Boby: Few gifts from Bangladesh I bought for you both. These are some makeup kits and perfumes with chocolates from Dubai which I bought from one of Dubai market at Bangladesh.
Me: Sorry I can't take these.
Boby: Please Naina, I have brought them long way, please take.
Me: But how did you go to Bangladesh?
Boby: I am from Bangladesh only, here at Agartala I usually come to meet my sisters and their in laws. My 5 sisters got married in India and in Tripura. Two of them are in Agartala.
Me: Ohh!! How many sisters you have?
Boby: 7 sisters & I am their only younger brother.
Me: OK. (I thought to cut the conversation and history of his family tree)
I am taking these gifts but if Maa doesn't allow then I will return them to you tomorrow. Bye.

I gave all those gifts to D, she was not happy and Maa was shocked. Maa wasn't ready to accept them but later on she might realise that returning back someone gifts are not good, also maybe she thought that she can't give us those costly things anyways, let's keep it. Box opened and those were costly imported perfumes, nail polishes, lipsticks, chocolates & many more items. But none of them were my type of items, so that box full of gifts was handed over to D. I had no interest in those.

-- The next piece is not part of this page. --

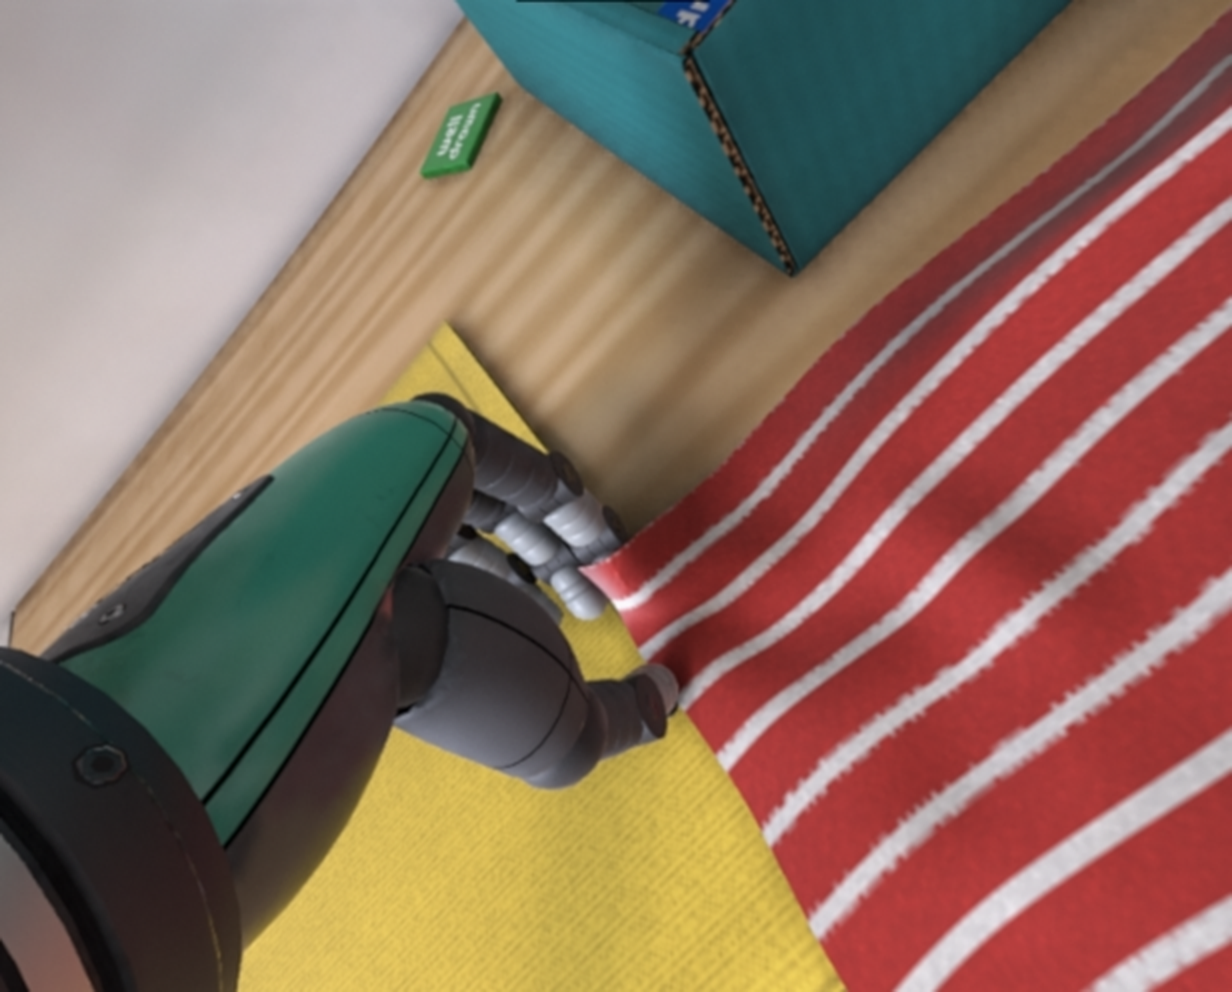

I was busy thinking whole day of Amit, he was also busy with my thoughts (I think). After few days he again wrote in the back side of my copy, when to plan for "Banbihar"?

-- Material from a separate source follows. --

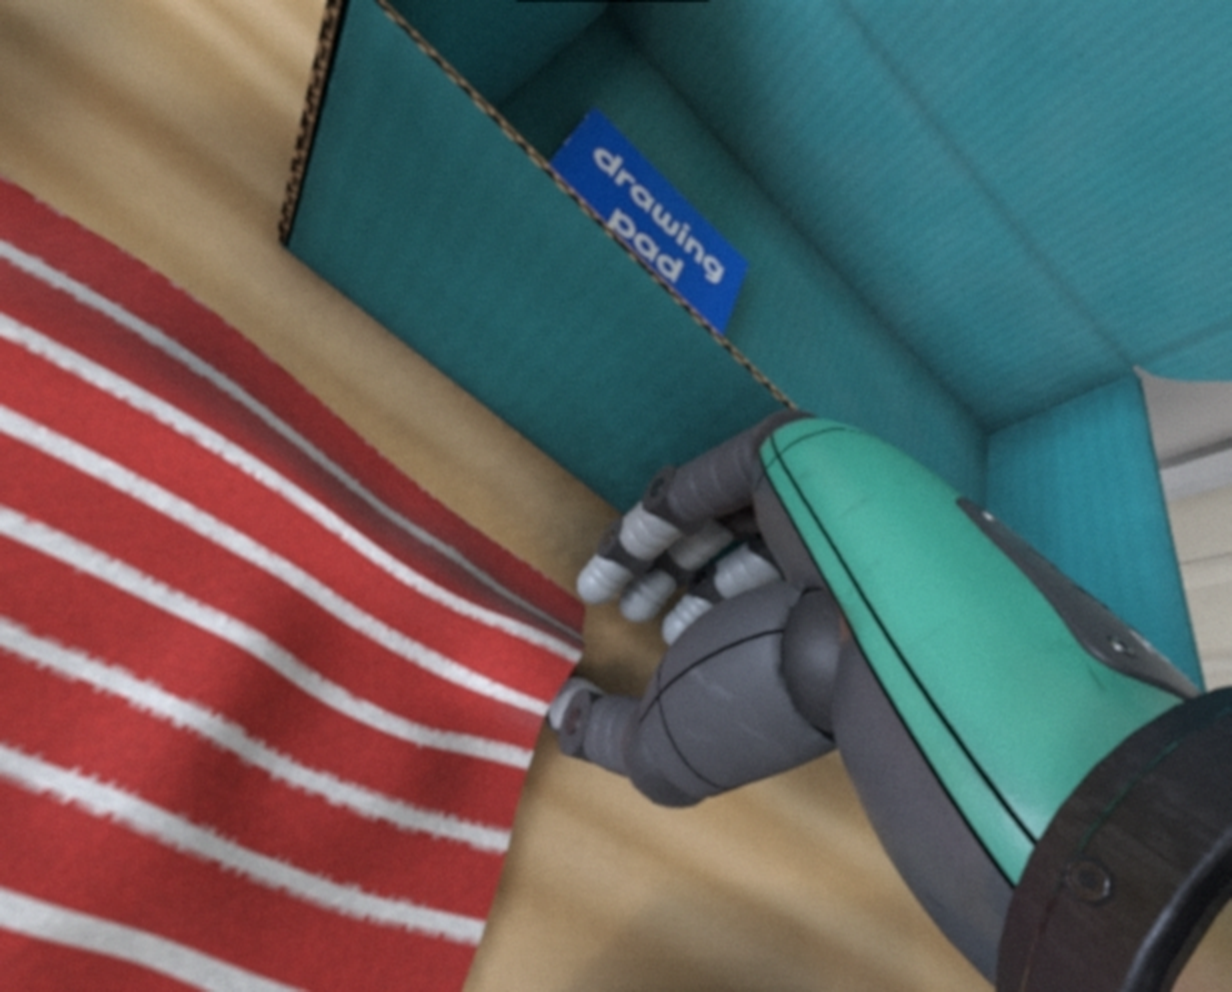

He wanted to go there with me desperately. Again, am tensed, I didn't want to go to any such place with him where I don't know what can happen to me, but I can't directly say this to him. I have ignored his plans for few days more, some time I gave him excuses of Papa, sometimes of health and sometimes of study.
Finally, one day he directly asked me.

Amit: Naina, don't you trust me?
Me: Nothing like that, why?
Amit: Then why are you not ready to go with me anywhere I planned?
Me: See Amit, I know I am postponing your plan from last few days, but honestly, I am not comfortable going to 'Banbihar'. Can we go somewhere else nearby.
Amit: What are you talking about? When I am with you and I am planning what is bothering you, that you're not comfortable?
Me: I have heard that 'Banbihar' is couple sort of place and not good for students or not safe for girls.
Amit: Are you for real? You're saying that you will not be safe with me, do you think I will take you to some bad place?
Me: No Amit, I just don't feel to go so far, telling lie to Maa and specially when I have never been to that place. Let's go to some other good park or some good restaurants where we both can spend time and talk. And if will go to a public place I will be comfortable too.
Amit: Public place?! Public place how come we will spend time with each other? How come we will come close? Even I can't kiss you in a public place.
Me: Kiss?!, where does this come from? I thought we are going to spend time and talk a lot about us and about our love and your new job and about everything. You want to go there to kiss me?!